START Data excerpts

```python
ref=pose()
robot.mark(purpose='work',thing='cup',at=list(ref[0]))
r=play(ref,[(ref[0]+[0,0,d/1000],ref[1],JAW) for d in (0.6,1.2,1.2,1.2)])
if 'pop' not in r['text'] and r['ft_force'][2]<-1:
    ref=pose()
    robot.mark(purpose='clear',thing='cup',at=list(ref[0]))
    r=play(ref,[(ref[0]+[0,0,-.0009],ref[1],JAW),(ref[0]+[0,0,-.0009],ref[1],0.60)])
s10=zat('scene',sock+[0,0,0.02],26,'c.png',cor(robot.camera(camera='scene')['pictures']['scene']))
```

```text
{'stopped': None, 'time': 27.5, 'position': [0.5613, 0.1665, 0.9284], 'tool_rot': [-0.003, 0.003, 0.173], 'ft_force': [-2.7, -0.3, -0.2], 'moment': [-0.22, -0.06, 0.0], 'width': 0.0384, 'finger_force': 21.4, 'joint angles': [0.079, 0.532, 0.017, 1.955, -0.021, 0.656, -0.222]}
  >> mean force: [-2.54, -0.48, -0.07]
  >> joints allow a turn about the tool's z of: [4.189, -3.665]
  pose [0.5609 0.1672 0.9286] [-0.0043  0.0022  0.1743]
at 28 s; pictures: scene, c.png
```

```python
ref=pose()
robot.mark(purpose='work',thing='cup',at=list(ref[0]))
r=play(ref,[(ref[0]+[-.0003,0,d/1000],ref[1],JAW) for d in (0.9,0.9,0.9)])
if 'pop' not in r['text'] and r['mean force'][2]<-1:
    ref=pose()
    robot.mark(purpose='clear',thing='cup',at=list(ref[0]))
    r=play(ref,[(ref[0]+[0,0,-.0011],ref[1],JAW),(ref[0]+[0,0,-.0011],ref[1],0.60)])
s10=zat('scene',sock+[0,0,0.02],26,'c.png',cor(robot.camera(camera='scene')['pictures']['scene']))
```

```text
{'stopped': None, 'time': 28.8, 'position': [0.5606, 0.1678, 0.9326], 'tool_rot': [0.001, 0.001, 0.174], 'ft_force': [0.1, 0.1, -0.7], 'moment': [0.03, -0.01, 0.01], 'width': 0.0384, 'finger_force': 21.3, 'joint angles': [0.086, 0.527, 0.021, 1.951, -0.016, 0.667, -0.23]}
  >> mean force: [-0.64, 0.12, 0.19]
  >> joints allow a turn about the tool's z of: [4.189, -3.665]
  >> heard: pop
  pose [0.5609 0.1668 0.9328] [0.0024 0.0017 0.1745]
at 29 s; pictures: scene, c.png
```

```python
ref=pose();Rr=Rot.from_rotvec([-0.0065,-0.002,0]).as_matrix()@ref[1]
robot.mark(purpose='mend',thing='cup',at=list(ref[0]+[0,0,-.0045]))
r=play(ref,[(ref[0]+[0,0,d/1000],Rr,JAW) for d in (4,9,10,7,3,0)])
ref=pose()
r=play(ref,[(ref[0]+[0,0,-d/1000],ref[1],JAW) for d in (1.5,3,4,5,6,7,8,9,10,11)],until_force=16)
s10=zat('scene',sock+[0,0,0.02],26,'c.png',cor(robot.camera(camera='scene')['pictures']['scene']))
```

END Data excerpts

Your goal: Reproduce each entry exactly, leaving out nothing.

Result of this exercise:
```python
ref=pose()
robot.mark(purpose='work',thing='cup',at=list(ref[0]))
r=play(ref,[(ref[0]+[0,0,d/1000],ref[1],JAW) for d in (0.6,1.2,1.2,1.2)])
if 'pop' not in r['text'] and r['ft_force'][2]<-1:
    ref=pose()
    robot.mark(purpose='clear',thing='cup',at=list(ref[0]))
    r=play(ref,[(ref[0]+[0,0,-.0009],ref[1],JAW),(ref[0]+[0,0,-.0009],ref[1],0.60)])
s10=zat('scene',sock+[0,0,0.02],26,'c.png',cor(robot.camera(camera='scene')['pictures']['scene']))
```

```text
{'stopped': None, 'time': 27.5, 'position': [0.5613, 0.1665, 0.9284], 'tool_rot': [-0.003, 0.003, 0.173], 'ft_force': [-2.7, -0.3, -0.2], 'moment': [-0.22, -0.06, 0.0], 'width': 0.0384, 'finger_force': 21.4, 'joint angles': [0.079, 0.532, 0.017, 1.955, -0.021, 0.656, -0.222]}
  >> mean force: [-2.54, -0.48, -0.07]
  >> joints allow a turn about the tool's z of: [4.189, -3.665]
  pose [0.5609 0.1672 0.9286] [-0.0043  0.0022  0.1743]
at 28 s; pictures: scene, c.png
```

```python
ref=pose()
robot.mark(purpose='work',thing='cup',at=list(ref[0]))
r=play(ref,[(ref[0]+[-.0003,0,d/1000],ref[1],JAW) for d in (0.9,0.9,0.9)])
if 'pop' not in r['text'] and r['mean force'][2]<-1:
    ref=pose()
    robot.mark(purpose='clear',thing='cup',at=list(ref[0]))
    r=play(ref,[(ref[0]+[0,0,-.0011],ref[1],JAW),(ref[0]+[0,0,-.0011],ref[1],0.60)])
s10=zat('scene',sock+[0,0,0.02],26,'c.png',cor(robot.camera(camera='scene')['pictures']['scene']))
```

```text
{'stopped': None, 'time': 28.8, 'position': [0.5606, 0.1678, 0.9326], 'tool_rot': [0.001, 0.001, 0.174], 'ft_force': [0.1, 0.1, -0.7], 'moment': [0.03, -0.01, 0.01], 'width': 0.0384, 'finger_force': 21.3, 'joint angles': [0.086, 0.527, 0.021, 1.951, -0.016, 0.667, -0.23]}
  >> mean force: [-0.64, 0.12, 0.19]
  >> joints allow a turn about the tool's z of: [4.189, -3.665]
  >> heard: pop
  pose [0.5609 0.1668 0.9328] [0.0024 0.0017 0.1745]
at 29 s; pictures: scene, c.png
```

```python
ref=pose();Rr=Rot.from_rotvec([-0.0065,-0.002,0]).as_matrix()@ref[1]
robot.mark(purpose='mend',thing='cup',at=list(ref[0]+[0,0,-.0045]))
r=play(ref,[(ref[0]+[0,0,d/1000],Rr,JAW) for d in (4,9,10,7,3,0)])
ref=pose()
r=play(ref,[(ref[0]+[0,0,-d/1000],ref[1],JAW) for d in (1.5,3,4,5,6,7,8,9,10,11)],until_force=16)
s10=zat('scene',sock+[0,0,0.02],26,'c.png',cor(robot.camera(camera='scene')['pictures']['scene']))
```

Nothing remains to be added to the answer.